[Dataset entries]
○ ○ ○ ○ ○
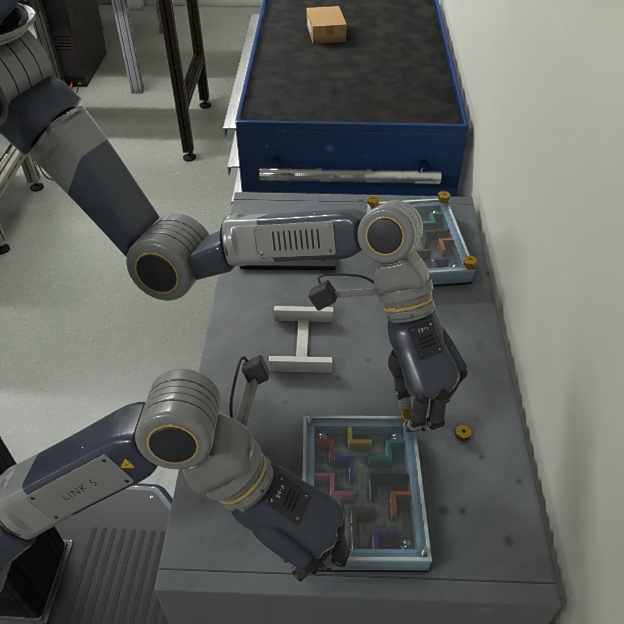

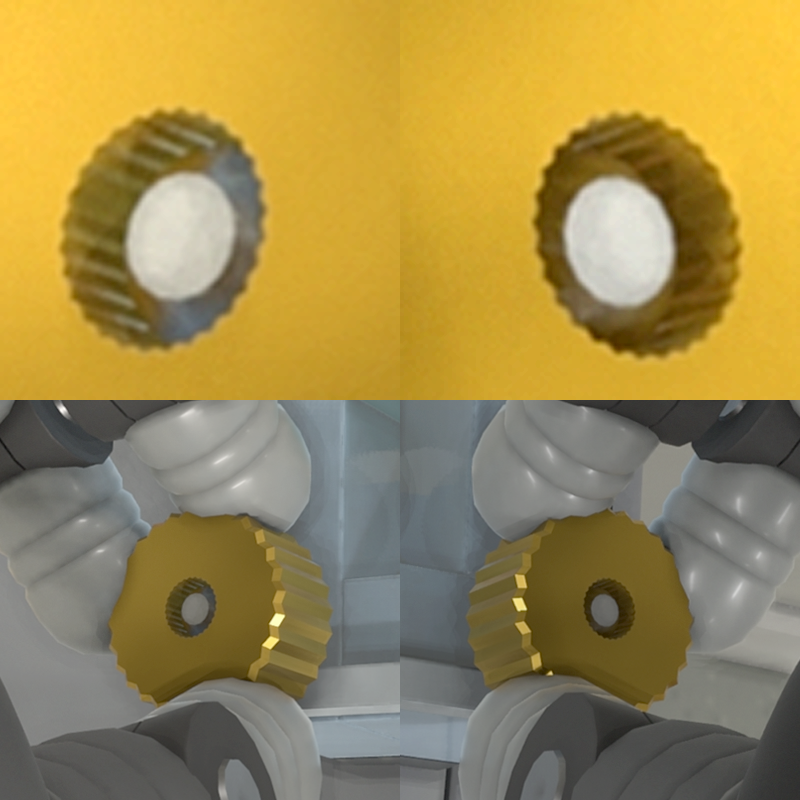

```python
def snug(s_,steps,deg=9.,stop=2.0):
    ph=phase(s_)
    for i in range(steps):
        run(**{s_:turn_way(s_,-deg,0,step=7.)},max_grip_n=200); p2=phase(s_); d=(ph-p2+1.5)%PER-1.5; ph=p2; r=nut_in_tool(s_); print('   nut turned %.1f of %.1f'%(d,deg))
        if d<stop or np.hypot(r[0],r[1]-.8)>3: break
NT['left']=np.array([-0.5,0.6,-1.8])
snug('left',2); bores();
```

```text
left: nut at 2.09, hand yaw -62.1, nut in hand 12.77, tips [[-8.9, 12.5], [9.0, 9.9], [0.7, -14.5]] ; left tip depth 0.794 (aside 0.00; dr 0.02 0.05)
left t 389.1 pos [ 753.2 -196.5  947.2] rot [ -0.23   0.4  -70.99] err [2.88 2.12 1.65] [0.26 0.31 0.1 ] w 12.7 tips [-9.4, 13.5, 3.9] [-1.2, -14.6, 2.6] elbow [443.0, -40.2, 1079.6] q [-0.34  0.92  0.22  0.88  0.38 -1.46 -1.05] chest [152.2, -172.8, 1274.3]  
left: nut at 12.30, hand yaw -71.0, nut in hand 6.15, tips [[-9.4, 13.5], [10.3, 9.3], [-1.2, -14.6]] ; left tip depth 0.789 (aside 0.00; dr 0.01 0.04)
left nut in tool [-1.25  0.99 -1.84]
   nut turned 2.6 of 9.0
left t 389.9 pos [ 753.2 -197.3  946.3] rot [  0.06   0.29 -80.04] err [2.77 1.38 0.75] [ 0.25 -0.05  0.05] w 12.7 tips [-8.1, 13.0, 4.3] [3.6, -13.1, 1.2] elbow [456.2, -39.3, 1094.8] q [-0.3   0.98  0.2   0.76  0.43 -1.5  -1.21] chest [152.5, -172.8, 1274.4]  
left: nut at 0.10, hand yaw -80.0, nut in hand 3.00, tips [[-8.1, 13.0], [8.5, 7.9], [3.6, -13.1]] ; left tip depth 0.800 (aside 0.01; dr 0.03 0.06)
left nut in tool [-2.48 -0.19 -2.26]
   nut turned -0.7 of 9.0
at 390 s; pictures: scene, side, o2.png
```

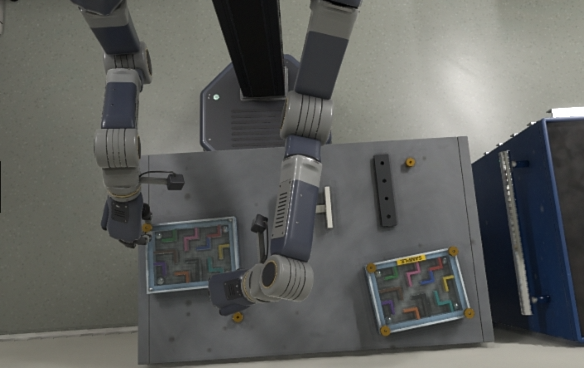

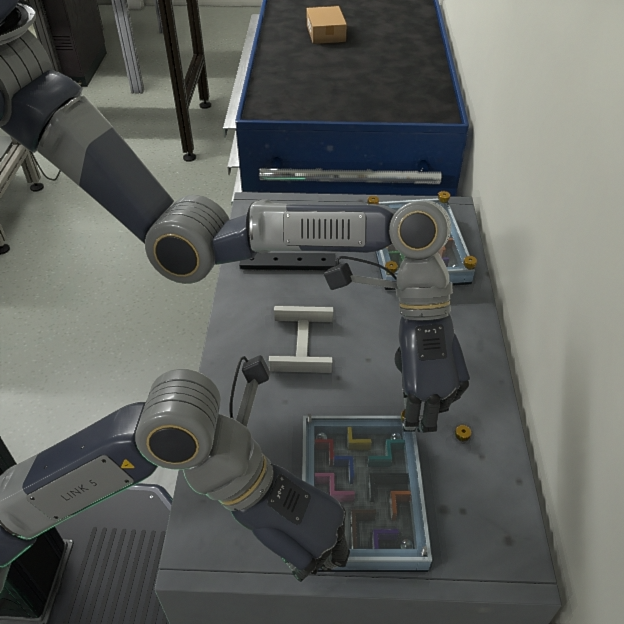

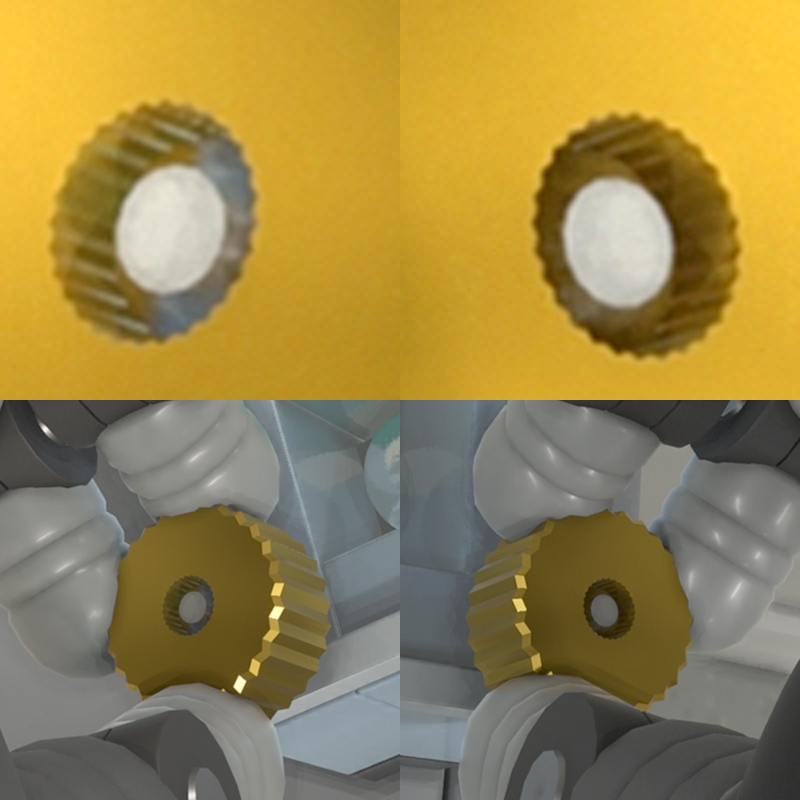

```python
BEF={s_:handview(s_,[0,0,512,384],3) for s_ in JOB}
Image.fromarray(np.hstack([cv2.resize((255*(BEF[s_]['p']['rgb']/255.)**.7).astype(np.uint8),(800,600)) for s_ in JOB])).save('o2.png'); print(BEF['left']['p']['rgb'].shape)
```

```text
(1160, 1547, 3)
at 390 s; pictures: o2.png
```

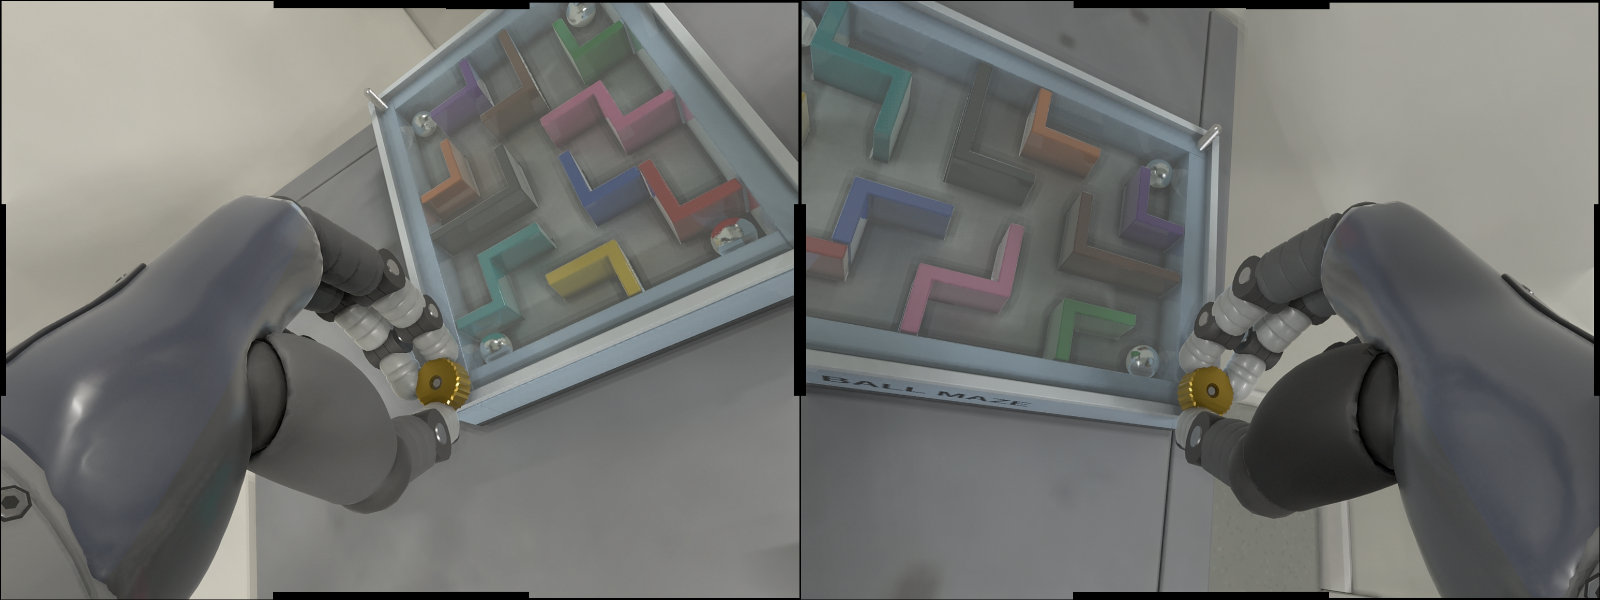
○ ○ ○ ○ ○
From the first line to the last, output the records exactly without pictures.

```python
def snug(s_,steps,deg=9.,stop=2.0):
    ph=phase(s_)
    for i in range(steps):
        run(**{s_:turn_way(s_,-deg,0,step=7.)},max_grip_n=200); p2=phase(s_); d=(ph-p2+1.5)%PER-1.5; ph=p2; r=nut_in_tool(s_); print('   nut turned %.1f of %.1f'%(d,deg))
        if d<stop or np.hypot(r[0],r[1]-.8)>3: break
NT['left']=np.array([-0.5,0.6,-1.8])
snug('left',2); bores();
```

```text
left: nut at 2.09, hand yaw -62.1, nut in hand 12.77, tips [[-8.9, 12.5], [9.0, 9.9], [0.7, -14.5]] ; left tip depth 0.794 (aside 0.00; dr 0.02 0.05)
left t 389.1 pos [ 753.2 -196.5  947.2] rot [ -0.23   0.4  -70.99] err [2.88 2.12 1.65] [0.26 0.31 0.1 ] w 12.7 tips [-9.4, 13.5, 3.9] [-1.2, -14.6, 2.6] elbow [443.0, -40.2, 1079.6] q [-0.34  0.92  0.22  0.88  0.38 -1.46 -1.05] chest [152.2, -172.8, 1274.3]  
left: nut at 12.30, hand yaw -71.0, nut in hand 6.15, tips [[-9.4, 13.5], [10.3, 9.3], [-1.2, -14.6]] ; left tip depth 0.789 (aside 0.00; dr 0.01 0.04)
left nut in tool [-1.25  0.99 -1.84]
   nut turned 2.6 of 9.0
left t 389.9 pos [ 753.2 -197.3  946.3] rot [  0.06   0.29 -80.04] err [2.77 1.38 0.75] [ 0.25 -0.05  0.05] w 12.7 tips [-8.1, 13.0, 4.3] [3.6, -13.1, 1.2] elbow [456.2, -39.3, 1094.8] q [-0.3   0.98  0.2   0.76  0.43 -1.5  -1.21] chest [152.5, -172.8, 1274.4]  
left: nut at 0.10, hand yaw -80.0, nut in hand 3.00, tips [[-8.1, 13.0], [8.5, 7.9], [3.6, -13.1]] ; left tip depth 0.800 (aside 0.01; dr 0.03 0.06)
left nut in tool [-2.48 -0.19 -2.26]
   nut turned -0.7 of 9.0
at 390 s; pictures: scene, side, o2.png
```




```python
BEF={s_:handview(s_,[0,0,512,384],3) for s_ in JOB}
Image.fromarray(np.hstack([cv2.resize((255*(BEF[s_]['p']['rgb']/255.)**.7).astype(np.uint8),(800,600)) for s_ in JOB])).save('o2.png'); print(BEF['left']['p']['rgb'].shape)
```

```text
(1160, 1547, 3)
at 390 s; pictures: o2.png
```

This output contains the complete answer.